Иногда меня спрашивают, кто мой самый любимый художник (писатель, композитор, артист и т. д.). Несерьезный вопрос. Во всяком случае, ответить на него всерьез я не могу.
В «малых голландцах» меня привлекают прелесть обыденной жизни, настроение интимности и уюта. В этой на первый взгляд незамысловатой простоте много поэзии и много мудрости. Портреты Франса Хальса или натюрморты Виллема Хеды, достигающего поистине совершенной натуральности, иллюзорности фактуры, в иные моменты необходимы мне в большей степени, чем все новаторы XX века, в том числе и Филонов. Они действуют на меня умиротворяюще, пробуждают во мне, пусть ненадолго, вкус к созерцательности как основе душевного равновесия, основе приятия мира. В моей не очень простой жизни это необходимо. И даже пейзажи Якоба Рейсдаля, такие как «Болото» или «Еврейское кладбище», где на одном из надгробий художник начертал свое имя, сообщают мне, как ни странно, гармонию. Живопись «малых голландцев», каковы бы ни были их сюжеты, всегда излучает внутренний покой и явственно ощутимую, я бы сказал, осязаемую тишину, какое-то тихое свечение духа. Кстати, свои натюрморты они называли stilleven, что означает «тихая жизнь», и это гораздо точнее выражает тот смысл, который они вкладывали в изображение вещей, нежели nature mort, что означает «мертвая натура».
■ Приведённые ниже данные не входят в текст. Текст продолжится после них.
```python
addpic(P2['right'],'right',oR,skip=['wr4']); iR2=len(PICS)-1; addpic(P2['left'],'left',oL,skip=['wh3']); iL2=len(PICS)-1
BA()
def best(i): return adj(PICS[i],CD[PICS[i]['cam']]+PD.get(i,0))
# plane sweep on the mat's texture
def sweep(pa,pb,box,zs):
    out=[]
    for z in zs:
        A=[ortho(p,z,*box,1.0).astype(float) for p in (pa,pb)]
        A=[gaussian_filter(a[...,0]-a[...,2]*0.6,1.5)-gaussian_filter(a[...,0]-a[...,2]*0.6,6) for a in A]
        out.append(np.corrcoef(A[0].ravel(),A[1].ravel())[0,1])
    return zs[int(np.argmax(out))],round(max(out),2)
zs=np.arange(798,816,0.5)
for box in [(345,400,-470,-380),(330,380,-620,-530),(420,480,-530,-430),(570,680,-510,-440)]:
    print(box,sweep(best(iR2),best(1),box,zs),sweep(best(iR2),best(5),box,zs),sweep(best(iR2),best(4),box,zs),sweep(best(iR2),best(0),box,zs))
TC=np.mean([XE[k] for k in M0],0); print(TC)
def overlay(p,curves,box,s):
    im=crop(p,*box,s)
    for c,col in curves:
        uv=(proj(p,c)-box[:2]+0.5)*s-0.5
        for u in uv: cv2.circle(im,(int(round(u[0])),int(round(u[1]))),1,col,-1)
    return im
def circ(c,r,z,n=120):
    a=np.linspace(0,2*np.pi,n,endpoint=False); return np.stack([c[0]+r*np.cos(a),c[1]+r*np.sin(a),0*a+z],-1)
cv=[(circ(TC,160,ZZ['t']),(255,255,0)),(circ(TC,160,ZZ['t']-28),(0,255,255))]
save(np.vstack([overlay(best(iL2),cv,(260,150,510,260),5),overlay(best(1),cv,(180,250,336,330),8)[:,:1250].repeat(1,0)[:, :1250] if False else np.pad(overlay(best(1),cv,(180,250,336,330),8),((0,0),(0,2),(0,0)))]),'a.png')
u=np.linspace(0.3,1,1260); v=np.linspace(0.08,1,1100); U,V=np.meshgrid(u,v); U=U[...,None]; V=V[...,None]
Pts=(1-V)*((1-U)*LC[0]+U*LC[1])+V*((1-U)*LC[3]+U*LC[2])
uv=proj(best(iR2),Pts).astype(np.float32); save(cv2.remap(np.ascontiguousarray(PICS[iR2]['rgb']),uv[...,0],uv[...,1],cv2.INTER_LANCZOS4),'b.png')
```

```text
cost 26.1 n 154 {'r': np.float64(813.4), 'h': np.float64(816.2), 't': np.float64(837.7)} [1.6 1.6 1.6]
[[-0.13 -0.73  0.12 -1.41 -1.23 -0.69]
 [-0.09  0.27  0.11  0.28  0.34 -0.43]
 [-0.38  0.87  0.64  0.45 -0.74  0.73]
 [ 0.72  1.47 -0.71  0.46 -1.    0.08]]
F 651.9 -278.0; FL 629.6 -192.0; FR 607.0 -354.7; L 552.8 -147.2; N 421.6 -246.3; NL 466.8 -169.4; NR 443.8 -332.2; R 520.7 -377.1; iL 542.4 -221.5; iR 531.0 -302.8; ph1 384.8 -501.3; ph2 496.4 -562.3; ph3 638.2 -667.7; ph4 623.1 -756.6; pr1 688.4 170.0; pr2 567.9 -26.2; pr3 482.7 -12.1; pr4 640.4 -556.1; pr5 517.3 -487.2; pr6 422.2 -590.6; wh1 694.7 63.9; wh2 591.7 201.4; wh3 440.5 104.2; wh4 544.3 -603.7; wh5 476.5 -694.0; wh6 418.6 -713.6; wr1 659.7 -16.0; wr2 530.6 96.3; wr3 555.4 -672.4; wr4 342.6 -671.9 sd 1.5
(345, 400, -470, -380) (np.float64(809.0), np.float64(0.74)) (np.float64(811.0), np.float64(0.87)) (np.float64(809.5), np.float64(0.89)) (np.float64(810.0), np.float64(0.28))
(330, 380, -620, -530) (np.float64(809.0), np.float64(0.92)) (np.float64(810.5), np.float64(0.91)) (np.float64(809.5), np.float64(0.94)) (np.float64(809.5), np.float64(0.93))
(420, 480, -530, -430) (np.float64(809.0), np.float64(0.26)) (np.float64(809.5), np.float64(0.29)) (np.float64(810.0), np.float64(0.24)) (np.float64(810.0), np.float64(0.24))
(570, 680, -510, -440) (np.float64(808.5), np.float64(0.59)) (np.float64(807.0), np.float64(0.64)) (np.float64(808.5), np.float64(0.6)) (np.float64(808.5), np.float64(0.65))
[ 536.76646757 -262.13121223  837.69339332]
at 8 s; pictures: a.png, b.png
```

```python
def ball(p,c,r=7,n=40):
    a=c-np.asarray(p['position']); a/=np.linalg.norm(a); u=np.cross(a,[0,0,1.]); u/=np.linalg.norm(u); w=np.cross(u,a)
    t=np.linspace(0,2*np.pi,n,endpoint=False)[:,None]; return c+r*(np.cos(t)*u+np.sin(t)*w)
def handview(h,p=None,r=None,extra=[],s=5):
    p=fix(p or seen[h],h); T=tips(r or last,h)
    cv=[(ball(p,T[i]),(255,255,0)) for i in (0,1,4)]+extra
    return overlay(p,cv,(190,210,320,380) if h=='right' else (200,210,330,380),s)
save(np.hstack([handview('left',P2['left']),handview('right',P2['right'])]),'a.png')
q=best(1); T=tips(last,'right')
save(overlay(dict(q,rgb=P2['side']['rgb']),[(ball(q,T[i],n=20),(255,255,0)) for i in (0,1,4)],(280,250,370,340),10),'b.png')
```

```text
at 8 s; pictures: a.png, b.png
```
Люблю Валентина Серова. Его творчество для меня неразрывно связано с тем, как мучительно он работал. И может быть, именно этим прежде всего ценно. Он просто не мог работать иначе как стиснув зубы, постоянно воюя с самим собой. Достаточно почитать его письма, чтобы понять, какими колоссальными усилиями воли достигал он легкости, непосредственности, от природы ему несвойственной. В его личности меня всегда поражало это упорство, соединенное со стремлением быть и казаться беззаботным. Последнее, впрочем, почти никогда ему не удавалось. Разве что во время путешествий по Греции или Италии. Путешествий, которые скорее напоминали бегство от собственных замыслов.
Но зачастую я не в состоянии ответить, почему один художник оставляет меня равнодушным, а другой – не перестает волновать. И это не противоречит той заповеди Измайловича, о которой я говорил выше: старайся понять, как сделана вещь.
Можно стараться это понять, можно отдавать себе отчет в том, в какой технике, в какой манере исполнена картина, и, храня объективность, отдавать должное одаренности автора. Но все аргументы будут мертвы, если главным из чувств, которые вызывает в тебе художник, остается лишь чувство почтительности.
В юности, когда все вокруг восхищались скульптурами Родена, умом я понимал: Роден – великий скульптор.
И говорил вместе со всеми: Роден прекрасен! И даже не задумывался о том, что мне-то он, в сущности, мало что дает; как ни силюсь его полюбить, ощущаю в нем какую-то приторность, я бы сказал, чрезмерную увлеченность остановленным мгновением. Именно мгновением, моментом, которому при всей пластической выразительности недостает, на мой взгляд, волнующего драматизма.